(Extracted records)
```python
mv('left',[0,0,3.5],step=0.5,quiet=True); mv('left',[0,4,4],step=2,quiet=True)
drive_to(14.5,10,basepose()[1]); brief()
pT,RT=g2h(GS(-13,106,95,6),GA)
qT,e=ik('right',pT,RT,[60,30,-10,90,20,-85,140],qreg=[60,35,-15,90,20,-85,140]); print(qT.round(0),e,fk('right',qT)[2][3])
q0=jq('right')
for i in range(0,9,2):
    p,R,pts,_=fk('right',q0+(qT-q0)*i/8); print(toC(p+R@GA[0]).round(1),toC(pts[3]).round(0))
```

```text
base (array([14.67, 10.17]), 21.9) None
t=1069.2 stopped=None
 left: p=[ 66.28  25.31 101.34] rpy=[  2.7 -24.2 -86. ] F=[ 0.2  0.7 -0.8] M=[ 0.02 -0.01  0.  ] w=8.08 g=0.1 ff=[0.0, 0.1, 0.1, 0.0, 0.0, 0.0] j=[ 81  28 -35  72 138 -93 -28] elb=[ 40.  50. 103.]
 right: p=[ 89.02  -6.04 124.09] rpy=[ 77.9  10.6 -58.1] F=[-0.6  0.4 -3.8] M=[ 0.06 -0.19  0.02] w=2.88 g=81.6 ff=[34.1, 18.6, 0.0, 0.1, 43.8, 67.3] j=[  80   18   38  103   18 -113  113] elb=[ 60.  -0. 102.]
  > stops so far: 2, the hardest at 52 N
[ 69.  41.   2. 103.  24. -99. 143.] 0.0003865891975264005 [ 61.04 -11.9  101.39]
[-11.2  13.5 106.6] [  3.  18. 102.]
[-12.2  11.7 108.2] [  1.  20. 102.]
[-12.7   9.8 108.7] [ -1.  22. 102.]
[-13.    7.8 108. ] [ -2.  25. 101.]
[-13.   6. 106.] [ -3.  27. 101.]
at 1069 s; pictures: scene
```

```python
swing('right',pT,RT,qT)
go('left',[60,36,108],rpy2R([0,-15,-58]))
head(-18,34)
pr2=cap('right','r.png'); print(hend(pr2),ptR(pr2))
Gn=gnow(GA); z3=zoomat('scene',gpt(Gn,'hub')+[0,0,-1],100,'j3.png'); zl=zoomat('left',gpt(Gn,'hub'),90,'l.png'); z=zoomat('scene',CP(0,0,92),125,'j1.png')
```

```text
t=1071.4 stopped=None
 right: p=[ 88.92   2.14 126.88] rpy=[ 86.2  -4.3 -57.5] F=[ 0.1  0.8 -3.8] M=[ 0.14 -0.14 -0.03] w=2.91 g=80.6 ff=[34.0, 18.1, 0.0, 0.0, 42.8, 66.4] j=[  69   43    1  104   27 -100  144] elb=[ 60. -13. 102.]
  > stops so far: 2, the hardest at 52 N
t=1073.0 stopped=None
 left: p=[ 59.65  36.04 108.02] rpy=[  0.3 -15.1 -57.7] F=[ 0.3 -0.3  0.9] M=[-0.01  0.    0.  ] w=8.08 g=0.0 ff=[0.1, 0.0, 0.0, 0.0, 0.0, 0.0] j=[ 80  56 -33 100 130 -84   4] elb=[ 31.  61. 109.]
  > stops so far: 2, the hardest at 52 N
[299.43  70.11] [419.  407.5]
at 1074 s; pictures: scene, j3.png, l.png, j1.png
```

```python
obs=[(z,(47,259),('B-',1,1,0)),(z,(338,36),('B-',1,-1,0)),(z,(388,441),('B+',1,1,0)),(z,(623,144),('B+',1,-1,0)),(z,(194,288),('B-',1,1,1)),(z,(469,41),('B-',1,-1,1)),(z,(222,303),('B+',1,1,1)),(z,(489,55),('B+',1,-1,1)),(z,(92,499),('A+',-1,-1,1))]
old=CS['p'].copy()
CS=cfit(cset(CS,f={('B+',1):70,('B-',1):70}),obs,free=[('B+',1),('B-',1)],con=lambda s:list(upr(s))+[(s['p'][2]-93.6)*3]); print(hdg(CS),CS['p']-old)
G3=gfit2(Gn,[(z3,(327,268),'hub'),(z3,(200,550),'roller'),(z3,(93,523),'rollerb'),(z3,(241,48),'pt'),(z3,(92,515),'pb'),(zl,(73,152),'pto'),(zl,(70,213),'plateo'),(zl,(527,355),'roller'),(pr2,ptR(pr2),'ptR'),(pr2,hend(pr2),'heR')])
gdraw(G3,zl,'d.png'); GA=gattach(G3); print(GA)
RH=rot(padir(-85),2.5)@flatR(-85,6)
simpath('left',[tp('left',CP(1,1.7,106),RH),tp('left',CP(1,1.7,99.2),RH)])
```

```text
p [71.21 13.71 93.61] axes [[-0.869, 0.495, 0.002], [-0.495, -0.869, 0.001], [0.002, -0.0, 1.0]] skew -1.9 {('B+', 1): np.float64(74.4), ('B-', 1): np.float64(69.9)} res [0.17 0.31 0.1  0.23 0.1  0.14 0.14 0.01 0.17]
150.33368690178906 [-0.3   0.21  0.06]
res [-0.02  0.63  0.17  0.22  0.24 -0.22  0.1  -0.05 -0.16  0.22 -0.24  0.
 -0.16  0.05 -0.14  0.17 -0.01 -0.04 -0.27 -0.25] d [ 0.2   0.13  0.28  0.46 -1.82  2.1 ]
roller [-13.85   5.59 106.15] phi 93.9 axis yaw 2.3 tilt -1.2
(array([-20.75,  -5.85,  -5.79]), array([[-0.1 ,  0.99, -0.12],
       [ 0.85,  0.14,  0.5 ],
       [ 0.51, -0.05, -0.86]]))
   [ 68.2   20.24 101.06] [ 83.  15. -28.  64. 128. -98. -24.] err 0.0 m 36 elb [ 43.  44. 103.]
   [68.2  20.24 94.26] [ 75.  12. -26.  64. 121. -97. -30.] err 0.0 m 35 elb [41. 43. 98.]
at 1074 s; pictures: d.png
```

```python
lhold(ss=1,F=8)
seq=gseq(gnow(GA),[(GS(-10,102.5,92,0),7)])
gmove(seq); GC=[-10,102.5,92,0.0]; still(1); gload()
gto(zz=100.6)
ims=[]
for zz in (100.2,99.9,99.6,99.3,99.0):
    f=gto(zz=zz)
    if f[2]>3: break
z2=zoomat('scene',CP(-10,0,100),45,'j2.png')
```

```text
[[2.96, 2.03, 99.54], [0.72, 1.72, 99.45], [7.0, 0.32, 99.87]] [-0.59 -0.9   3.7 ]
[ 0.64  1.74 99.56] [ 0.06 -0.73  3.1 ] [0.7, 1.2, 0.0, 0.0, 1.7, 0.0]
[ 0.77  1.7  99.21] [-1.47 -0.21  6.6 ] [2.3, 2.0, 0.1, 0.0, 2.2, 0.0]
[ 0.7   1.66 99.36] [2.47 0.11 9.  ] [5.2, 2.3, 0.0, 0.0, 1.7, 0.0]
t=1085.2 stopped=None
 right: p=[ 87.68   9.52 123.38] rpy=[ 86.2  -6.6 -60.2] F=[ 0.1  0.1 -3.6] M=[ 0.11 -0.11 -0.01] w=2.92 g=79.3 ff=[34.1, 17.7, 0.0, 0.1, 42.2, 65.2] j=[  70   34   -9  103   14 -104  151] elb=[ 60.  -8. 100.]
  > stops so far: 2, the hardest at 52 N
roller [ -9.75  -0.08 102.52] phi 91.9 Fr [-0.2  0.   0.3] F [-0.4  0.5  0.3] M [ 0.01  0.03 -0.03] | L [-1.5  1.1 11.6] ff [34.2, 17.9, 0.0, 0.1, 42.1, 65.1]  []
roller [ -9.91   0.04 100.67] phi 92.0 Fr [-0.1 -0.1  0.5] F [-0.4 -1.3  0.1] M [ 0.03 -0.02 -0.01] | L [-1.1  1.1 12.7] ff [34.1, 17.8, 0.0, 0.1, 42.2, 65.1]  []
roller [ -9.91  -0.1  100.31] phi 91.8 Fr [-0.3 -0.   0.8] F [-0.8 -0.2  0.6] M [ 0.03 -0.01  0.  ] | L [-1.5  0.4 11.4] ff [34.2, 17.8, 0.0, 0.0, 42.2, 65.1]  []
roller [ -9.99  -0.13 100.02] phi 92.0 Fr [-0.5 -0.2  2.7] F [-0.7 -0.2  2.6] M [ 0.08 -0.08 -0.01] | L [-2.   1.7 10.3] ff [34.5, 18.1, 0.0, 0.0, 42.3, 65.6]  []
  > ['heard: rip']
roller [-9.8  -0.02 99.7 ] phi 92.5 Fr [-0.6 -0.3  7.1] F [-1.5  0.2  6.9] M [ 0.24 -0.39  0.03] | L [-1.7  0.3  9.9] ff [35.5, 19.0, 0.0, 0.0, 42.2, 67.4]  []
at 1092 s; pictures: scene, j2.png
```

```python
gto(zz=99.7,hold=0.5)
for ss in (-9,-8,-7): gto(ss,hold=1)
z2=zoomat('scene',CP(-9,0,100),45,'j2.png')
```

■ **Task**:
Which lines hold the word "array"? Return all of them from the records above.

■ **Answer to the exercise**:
base (array([14.67, 10.17]), 21.9) None
(array([-20.75,  -5.85,  -5.79]), array([[-0.1 ,  0.99, -0.12],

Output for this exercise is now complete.